Reinventing the baseball movie.
Dulce-licious: Newcomer Algenis Perez Soto is excellent as Sugar’s Dominican pitcher.
By now the cliches of the traditional sports movie are so ingrained in our consciousness that when coming upon something like Sugar, an extremely thoughtful new film from Half Nelson writer/directors Anna Boden and Ryan Fleck, your first reaction might be puzzlement. Here’s a baseball picture that could hardly be less interested in the false drama of ninth-inning strikeouts, and there’s not a heroic home run to be found within the entire two hours.
The filmmakers also have admirably little patience for that icky, golden-hued “America’s pastime” sanctimony that too often torpedoes big-screen depictions of the sport. Sugar sees baseball not as a tradition, nor as a religion, but as a business. It’s also an escape route.
It’s a way out for Miguel “Sugar” Santos, played here with quiet reserve by newcomer Algenis Perez Soto. He’s a promising young pitching prospect from the Dominican Republic, recruited by the fictional Kansas City Knights and shepherded into Minor League Baseball’s gargantuan, coldly impersonal farm team system. But as soon as Sugar and his teammates arrive to play some A-ball in a sports-crazy Iowa town, the film reveals its true subject: what it feels like to be a stranger in America.
With his English limited to playing field terminology, Sugar gazes wide-eyed at this odd, foreign land, packed with exceedingly polite Midwesterners—all of whom seem to know way too much about baseball. Boarding with an elderly grandma (Ann Whitney) who enjoys offering extensive postgame critiques, our newest starter for the Bridgetown Swing anxiously navigates his way through church youth group meetings and awkward family dinners.
Cinematographer Andrij Parekh shoots mostly hand-held, almost exclusively with telephoto lenses. The unsteadiness of the image suits Sugar’s wobbly dislocation, with the shallow depth of field making a neat visual match for his limited understanding of these bizarre new surroundings.
Paced like a baseball game, Sugar tenses up and then relaxes at unexpected moments. The day-to-day grind of professional sports takes its toll, with extended road trips and inevitable slumps throwing buckets of cold water on childhood visions of glory. He might have been a superstar in his village back home, but over here Sugar is just another number.
In what amounts to heresy for an American sports picture, the climax hinges not on the outcome of a big game, but on a personal choice that most might find perplexing.

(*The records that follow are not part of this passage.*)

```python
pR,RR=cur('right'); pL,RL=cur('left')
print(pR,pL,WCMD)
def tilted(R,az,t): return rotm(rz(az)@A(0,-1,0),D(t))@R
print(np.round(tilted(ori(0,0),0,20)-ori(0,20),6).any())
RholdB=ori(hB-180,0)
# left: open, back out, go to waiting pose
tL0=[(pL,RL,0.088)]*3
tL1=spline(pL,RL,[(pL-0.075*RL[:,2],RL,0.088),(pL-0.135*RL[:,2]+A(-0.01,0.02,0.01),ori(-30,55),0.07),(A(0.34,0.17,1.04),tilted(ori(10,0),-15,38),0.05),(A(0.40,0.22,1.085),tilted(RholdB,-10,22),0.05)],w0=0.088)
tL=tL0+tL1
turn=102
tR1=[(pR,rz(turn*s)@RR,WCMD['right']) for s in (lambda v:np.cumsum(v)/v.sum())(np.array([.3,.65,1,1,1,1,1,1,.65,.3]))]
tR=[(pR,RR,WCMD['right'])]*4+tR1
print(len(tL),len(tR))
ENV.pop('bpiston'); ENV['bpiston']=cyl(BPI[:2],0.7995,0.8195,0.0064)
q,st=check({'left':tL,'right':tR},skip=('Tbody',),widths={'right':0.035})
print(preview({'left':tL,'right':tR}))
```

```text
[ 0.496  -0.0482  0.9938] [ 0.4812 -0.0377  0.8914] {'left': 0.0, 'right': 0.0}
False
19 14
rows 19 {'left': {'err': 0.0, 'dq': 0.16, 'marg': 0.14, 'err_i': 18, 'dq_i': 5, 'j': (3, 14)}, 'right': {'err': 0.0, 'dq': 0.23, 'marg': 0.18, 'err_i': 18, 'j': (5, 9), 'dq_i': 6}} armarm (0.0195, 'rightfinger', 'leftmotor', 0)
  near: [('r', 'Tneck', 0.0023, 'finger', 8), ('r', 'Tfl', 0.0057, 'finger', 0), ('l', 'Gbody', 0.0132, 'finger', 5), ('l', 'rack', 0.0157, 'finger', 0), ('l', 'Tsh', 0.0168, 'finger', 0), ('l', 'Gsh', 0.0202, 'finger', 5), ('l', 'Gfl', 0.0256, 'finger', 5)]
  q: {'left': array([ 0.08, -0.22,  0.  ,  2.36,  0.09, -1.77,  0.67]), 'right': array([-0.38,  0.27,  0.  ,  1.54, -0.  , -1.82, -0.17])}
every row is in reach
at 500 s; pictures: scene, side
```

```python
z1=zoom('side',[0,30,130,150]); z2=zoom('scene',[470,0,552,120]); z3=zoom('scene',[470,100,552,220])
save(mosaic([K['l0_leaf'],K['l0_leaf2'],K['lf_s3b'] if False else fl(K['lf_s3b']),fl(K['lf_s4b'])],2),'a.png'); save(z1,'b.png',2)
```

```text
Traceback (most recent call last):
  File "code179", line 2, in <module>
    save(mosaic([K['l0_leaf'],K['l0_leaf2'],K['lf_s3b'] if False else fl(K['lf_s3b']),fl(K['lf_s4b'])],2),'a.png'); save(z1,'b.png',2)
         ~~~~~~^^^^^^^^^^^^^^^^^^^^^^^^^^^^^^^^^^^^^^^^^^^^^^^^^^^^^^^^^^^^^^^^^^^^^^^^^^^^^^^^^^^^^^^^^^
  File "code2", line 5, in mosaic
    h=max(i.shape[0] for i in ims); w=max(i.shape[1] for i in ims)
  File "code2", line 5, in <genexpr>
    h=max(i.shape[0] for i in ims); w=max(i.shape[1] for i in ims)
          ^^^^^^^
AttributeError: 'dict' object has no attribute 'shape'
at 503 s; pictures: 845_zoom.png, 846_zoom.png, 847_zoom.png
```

Boden and Fleck pulled a similar genre feat of deconstruction in their previous effort, Half Nelson, which upended that moldy old inspirational teacher formula by making Ryan Gosling’s classroom hero a burnt-out idealist with a nasty crack habit. But where that 2006 film surged with the anything-goes energy of Gosling’s galvanizing turn, Sugar adopts the more distanced rhythms of its passive protagonist. Soto’s performance is fine and dignified, easy to admire but difficult to get too excited about. The same might be said for the movie.
I’ve known Anna Boden for years and have met Ryan Fleck a handful of times. These are nice, tremendously talented folks with cinematic sensibilities refined far beyond their years. But sometimes Sugar struck me as perhaps just a little bit too nice and maybe a touch too refined for its own good. It’s novel to see a film without villains, but as much as I enjoyed the dignity and respect granted to every supporting player, however brief their screen-time, such an even-tempered approach does sap a bit from the dramatic oomph department. (There’s not a character in this movie that you wouldn’t invite into your home for dinner. It must be nice to live in a world without assholes.)
Of course, calling a movie “too humane” isn’t really all that much of a complaint, and perhaps the lack of emotional extremity suits the film’s subject matter. Sugar is about professional athletes bound not for glory, nor even infamy—but somewhere in the Minor League middle, where dreams must answer to reality.